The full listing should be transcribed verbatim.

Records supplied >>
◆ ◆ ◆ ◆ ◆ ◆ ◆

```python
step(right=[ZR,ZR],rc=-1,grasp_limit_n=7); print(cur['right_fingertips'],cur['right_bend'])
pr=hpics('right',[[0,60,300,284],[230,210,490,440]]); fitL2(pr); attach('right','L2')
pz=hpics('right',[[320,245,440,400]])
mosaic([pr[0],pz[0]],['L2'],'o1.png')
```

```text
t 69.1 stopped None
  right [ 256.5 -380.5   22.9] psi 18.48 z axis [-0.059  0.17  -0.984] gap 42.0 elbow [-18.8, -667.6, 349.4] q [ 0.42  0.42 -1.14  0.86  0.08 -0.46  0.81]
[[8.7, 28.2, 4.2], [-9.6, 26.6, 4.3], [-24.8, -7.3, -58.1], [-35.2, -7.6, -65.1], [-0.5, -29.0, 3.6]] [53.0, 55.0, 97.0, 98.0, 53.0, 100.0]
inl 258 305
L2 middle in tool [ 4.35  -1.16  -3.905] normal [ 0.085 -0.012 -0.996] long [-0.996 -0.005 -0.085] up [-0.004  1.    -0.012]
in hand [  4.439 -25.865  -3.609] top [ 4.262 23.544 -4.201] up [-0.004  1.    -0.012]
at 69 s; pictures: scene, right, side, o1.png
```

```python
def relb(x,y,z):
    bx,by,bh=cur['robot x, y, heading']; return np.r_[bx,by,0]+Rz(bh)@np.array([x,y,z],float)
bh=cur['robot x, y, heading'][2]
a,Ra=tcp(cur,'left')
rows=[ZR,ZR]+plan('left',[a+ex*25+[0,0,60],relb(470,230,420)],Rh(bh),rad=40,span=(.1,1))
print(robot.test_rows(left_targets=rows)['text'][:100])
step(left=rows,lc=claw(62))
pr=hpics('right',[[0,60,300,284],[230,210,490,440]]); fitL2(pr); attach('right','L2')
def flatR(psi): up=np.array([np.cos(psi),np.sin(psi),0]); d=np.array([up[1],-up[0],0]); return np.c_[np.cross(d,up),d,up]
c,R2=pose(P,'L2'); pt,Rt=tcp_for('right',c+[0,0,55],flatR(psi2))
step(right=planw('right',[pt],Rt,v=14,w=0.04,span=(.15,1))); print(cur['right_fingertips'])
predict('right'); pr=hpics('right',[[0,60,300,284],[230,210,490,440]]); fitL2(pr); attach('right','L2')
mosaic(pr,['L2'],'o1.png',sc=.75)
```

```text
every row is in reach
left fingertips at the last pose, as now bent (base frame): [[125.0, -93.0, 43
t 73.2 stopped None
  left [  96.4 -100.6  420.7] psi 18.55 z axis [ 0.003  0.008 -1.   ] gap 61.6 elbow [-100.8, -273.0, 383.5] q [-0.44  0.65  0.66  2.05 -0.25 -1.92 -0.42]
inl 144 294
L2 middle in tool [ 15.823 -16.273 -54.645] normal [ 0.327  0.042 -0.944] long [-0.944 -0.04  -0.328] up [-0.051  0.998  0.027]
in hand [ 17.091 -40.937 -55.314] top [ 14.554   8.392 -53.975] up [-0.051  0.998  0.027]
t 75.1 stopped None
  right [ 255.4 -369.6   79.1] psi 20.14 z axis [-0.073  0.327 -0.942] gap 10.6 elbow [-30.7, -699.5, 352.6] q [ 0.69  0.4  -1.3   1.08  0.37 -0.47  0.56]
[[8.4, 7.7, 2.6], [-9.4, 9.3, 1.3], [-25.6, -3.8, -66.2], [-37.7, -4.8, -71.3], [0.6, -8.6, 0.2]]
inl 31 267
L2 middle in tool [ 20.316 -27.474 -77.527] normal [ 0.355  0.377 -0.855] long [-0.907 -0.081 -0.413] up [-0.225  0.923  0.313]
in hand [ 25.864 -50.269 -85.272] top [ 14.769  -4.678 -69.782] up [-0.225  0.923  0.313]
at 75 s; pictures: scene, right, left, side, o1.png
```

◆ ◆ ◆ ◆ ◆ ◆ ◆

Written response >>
```python
step(right=[ZR,ZR],rc=-1,grasp_limit_n=7); print(cur['right_fingertips'],cur['right_bend'])
pr=hpics('right',[[0,60,300,284],[230,210,490,440]]); fitL2(pr); attach('right','L2')
pz=hpics('right',[[320,245,440,400]])
mosaic([pr[0],pz[0]],['L2'],'o1.png')
```

```text
t 69.1 stopped None
  right [ 256.5 -380.5   22.9] psi 18.48 z axis [-0.059  0.17  -0.984] gap 42.0 elbow [-18.8, -667.6, 349.4] q [ 0.42  0.42 -1.14  0.86  0.08 -0.46  0.81]
[[8.7, 28.2, 4.2], [-9.6, 26.6, 4.3], [-24.8, -7.3, -58.1], [-35.2, -7.6, -65.1], [-0.5, -29.0, 3.6]] [53.0, 55.0, 97.0, 98.0, 53.0, 100.0]
inl 258 305
L2 middle in tool [ 4.35  -1.16  -3.905] normal [ 0.085 -0.012 -0.996] long [-0.996 -0.005 -0.085] up [-0.004  1.    -0.012]
in hand [  4.439 -25.865  -3.609] top [ 4.262 23.544 -4.201] up [-0.004  1.    -0.012]
at 69 s; pictures: scene, right, side, o1.png
```

```python
def relb(x,y,z):
    bx,by,bh=cur['robot x, y, heading']; return np.r_[bx,by,0]+Rz(bh)@np.array([x,y,z],float)
bh=cur['robot x, y, heading'][2]
a,Ra=tcp(cur,'left')
rows=[ZR,ZR]+plan('left',[a+ex*25+[0,0,60],relb(470,230,420)],Rh(bh),rad=40,span=(.1,1))
print(robot.test_rows(left_targets=rows)['text'][:100])
step(left=rows,lc=claw(62))
pr=hpics('right',[[0,60,300,284],[230,210,490,440]]); fitL2(pr); attach('right','L2')
def flatR(psi): up=np.array([np.cos(psi),np.sin(psi),0]); d=np.array([up[1],-up[0],0]); return np.c_[np.cross(d,up),d,up]
c,R2=pose(P,'L2'); pt,Rt=tcp_for('right',c+[0,0,55],flatR(psi2))
step(right=planw('right',[pt],Rt,v=14,w=0.04,span=(.15,1))); print(cur['right_fingertips'])
predict('right'); pr=hpics('right',[[0,60,300,284],[230,210,490,440]]); fitL2(pr); attach('right','L2')
mosaic(pr,['L2'],'o1.png',sc=.75)
```

```text
every row is in reach
left fingertips at the last pose, as now bent (base frame): [[125.0, -93.0, 43
t 73.2 stopped None
  left [  96.4 -100.6  420.7] psi 18.55 z axis [ 0.003  0.008 -1.   ] gap 61.6 elbow [-100.8, -273.0, 383.5] q [-0.44  0.65  0.66  2.05 -0.25 -1.92 -0.42]
inl 144 294
L2 middle in tool [ 15.823 -16.273 -54.645] normal [ 0.327  0.042 -0.944] long [-0.944 -0.04  -0.328] up [-0.051  0.998  0.027]
in hand [ 17.091 -40.937 -55.314] top [ 14.554   8.392 -53.975] up [-0.051  0.998  0.027]
t 75.1 stopped None
  right [ 255.4 -369.6   79.1] psi 20.14 z axis [-0.073  0.327 -0.942] gap 10.6 elbow [-30.7, -699.5, 352.6] q [ 0.69  0.4  -1.3   1.08  0.37 -0.47  0.56]
[[8.4, 7.7, 2.6], [-9.4, 9.3, 1.3], [-25.6, -3.8, -66.2], [-37.7, -4.8, -71.3], [0.6, -8.6, 0.2]]
inl 31 267
L2 middle in tool [ 20.316 -27.474 -77.527] normal [ 0.355  0.377 -0.855] long [-0.907 -0.081 -0.413] up [-0.225  0.923  0.313]
in hand [ 25.864 -50.269 -85.272] top [ 14.769  -4.678 -69.782] up [-0.225  0.923  0.313]
at 75 s; pictures: scene, right, left, side, o1.png
```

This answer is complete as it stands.